Он пересиливал себя, чтоб не посмотреть ей в лицо, опасался, как опасался в шахте выбивать рудстойку: выбьешь — тогда обвал.
— А я все помню: шахту, и седьмой участок, и насыпку, — говорила так близко, что он чувствовал, как ее слова горячо и мягко обтекали его лицо. — А тебя, так всегда. Вспомню — и грустно, грустно… Ошиблась я, Федя, — взлетел голос в веселую надрывность. — Ты как девочка был, а я за готовым мужиком побежала. Не удержал вот!
— Чего-о?! — Федя даже привстал, пораженный. «Значит, я… Она ни при чем? Врет! Врет! А если вправду?..» Федя боялся этой правды, ибо он возненавидит тогда Тамару, не эту, что теперь перед ним, а ту, давнюю, которая жизни его давала тяжелый, но необходимый смысл. А может, перед ним не Тамара? Голос ее и глаза вроде ее, а лицо чужое: нос, щеки, подбородок — тоже не ее, и за округлостью, за припухлостью бабьей ни за что не разглядеть нужную ему Тамару.

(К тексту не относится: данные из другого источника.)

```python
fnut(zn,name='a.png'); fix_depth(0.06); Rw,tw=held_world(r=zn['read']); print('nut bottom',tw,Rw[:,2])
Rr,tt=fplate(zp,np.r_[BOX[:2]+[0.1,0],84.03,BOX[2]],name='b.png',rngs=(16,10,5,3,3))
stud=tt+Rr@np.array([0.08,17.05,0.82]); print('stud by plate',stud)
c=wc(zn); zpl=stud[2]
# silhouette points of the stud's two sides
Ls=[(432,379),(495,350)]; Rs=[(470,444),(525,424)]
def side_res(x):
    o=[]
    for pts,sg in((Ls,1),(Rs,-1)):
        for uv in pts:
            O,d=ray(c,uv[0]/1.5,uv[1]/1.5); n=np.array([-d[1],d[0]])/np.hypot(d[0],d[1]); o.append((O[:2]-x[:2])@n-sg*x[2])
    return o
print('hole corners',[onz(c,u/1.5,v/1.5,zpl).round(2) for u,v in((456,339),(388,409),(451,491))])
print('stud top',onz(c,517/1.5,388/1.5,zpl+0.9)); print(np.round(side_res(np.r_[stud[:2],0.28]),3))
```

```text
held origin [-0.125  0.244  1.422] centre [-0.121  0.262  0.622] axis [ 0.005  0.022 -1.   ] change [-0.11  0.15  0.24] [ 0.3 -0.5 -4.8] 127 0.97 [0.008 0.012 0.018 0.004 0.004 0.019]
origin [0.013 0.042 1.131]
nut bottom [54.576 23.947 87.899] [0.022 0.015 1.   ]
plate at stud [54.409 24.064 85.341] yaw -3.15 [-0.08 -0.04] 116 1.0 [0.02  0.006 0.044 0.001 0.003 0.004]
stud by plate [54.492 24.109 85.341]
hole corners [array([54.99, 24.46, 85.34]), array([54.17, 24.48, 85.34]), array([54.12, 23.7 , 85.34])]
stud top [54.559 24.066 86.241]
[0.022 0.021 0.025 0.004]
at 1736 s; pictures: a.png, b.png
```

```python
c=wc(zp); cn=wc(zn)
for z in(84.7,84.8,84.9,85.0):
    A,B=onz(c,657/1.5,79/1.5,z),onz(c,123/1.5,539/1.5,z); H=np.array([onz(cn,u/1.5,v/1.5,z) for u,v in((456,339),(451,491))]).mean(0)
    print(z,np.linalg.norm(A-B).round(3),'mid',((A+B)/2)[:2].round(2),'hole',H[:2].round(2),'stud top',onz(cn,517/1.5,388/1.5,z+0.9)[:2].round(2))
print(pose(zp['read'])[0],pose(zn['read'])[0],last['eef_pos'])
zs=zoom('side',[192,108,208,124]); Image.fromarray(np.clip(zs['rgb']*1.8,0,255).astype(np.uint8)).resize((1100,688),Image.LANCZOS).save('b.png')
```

— Не веришь, да? Ну, вижу, тяжело тебе было. А мне, может, в сто раз тяжелей. Ты из-за меня мучился, а я из-за себя, дуры.
Губы Тамары кривились, дергались, в глазах влага копилась. Федя сел, отвернулся.
— Мне на работу ехать надо, — сказал с прорывом в голосе.
— Ну вот, заговорил! — обрадовалась Тамара. — Детей-то сколько?
— Четверо.
— Видишь как, — сказала она задумчиво. — Детям, наверно, с тобой хорошо.
Федя чуть двинул плечами; дескать, не знаю.
Наступил час, когда еще все четко видно, но уже не как днем, а будто через очки дымчатые, и вот-вот сразу, по-южному, затопит все тьмой. Месяц в воде вытягивало, рвало на кусочки и опять сливало, будто желтые рыбы играли у поверхности. Резко вскипал торопливый шум поездов, проходивших к большому морскому городу, и напрочь заглохал среди лесистых сопок.